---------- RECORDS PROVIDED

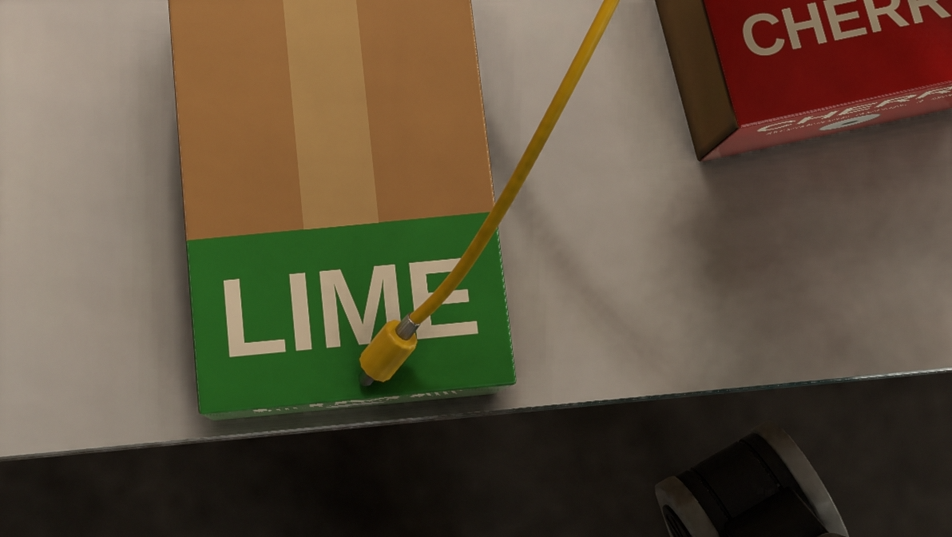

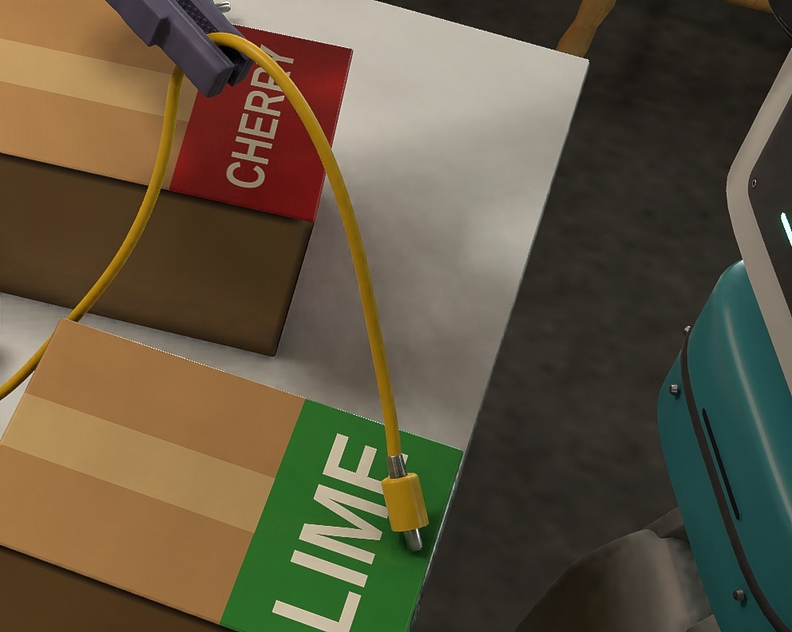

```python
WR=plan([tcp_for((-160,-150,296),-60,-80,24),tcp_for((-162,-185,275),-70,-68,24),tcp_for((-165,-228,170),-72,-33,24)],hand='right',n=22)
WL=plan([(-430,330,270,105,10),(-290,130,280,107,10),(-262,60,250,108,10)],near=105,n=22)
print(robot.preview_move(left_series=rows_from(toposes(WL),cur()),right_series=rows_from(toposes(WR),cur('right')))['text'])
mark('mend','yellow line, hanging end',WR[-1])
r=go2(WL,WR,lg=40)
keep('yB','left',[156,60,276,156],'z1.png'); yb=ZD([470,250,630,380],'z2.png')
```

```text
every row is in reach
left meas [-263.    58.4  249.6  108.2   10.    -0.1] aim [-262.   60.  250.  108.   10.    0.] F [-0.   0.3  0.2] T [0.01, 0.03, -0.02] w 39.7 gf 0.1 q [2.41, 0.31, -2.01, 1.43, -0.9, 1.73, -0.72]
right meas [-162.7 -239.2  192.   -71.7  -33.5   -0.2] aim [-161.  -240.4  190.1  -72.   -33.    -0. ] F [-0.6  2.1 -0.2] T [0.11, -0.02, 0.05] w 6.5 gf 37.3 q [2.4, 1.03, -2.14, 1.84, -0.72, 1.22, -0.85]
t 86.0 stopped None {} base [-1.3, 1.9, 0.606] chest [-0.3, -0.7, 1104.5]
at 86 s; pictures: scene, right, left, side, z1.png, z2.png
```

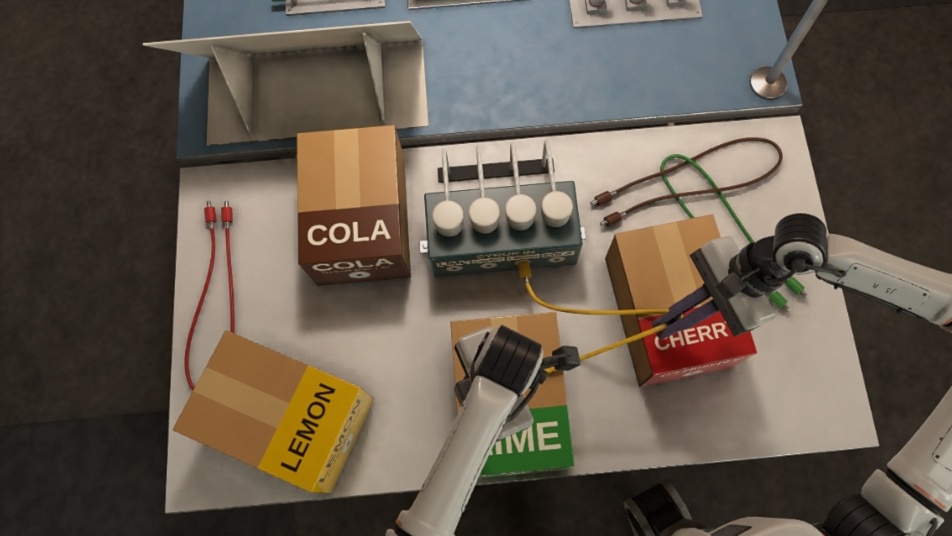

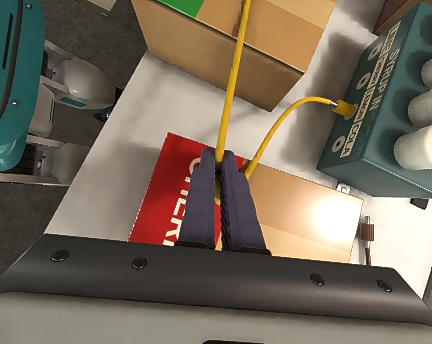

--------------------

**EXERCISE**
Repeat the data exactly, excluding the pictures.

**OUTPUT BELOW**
```python
WR=plan([tcp_for((-160,-150,296),-60,-80,24),tcp_for((-162,-185,275),-70,-68,24),tcp_for((-165,-228,170),-72,-33,24)],hand='right',n=22)
WL=plan([(-430,330,270,105,10),(-290,130,280,107,10),(-262,60,250,108,10)],near=105,n=22)
print(robot.preview_move(left_series=rows_from(toposes(WL),cur()),right_series=rows_from(toposes(WR),cur('right')))['text'])
mark('mend','yellow line, hanging end',WR[-1])
r=go2(WL,WR,lg=40)
keep('yB','left',[156,60,276,156],'z1.png'); yb=ZD([470,250,630,380],'z2.png')
```

```text
every row is in reach
left meas [-263.    58.4  249.6  108.2   10.    -0.1] aim [-262.   60.  250.  108.   10.    0.] F [-0.   0.3  0.2] T [0.01, 0.03, -0.02] w 39.7 gf 0.1 q [2.41, 0.31, -2.01, 1.43, -0.9, 1.73, -0.72]
right meas [-162.7 -239.2  192.   -71.7  -33.5   -0.2] aim [-161.  -240.4  190.1  -72.   -33.    -0. ] F [-0.6  2.1 -0.2] T [0.11, -0.02, 0.05] w 6.5 gf 37.3 q [2.4, 1.03, -2.14, 1.84, -0.72, 1.22, -0.85]
t 86.0 stopped None {} base [-1.3, 1.9, 0.606] chest [-0.3, -0.7, 1104.5]
at 86 s; pictures: scene, right, left, side, z1.png, z2.png
```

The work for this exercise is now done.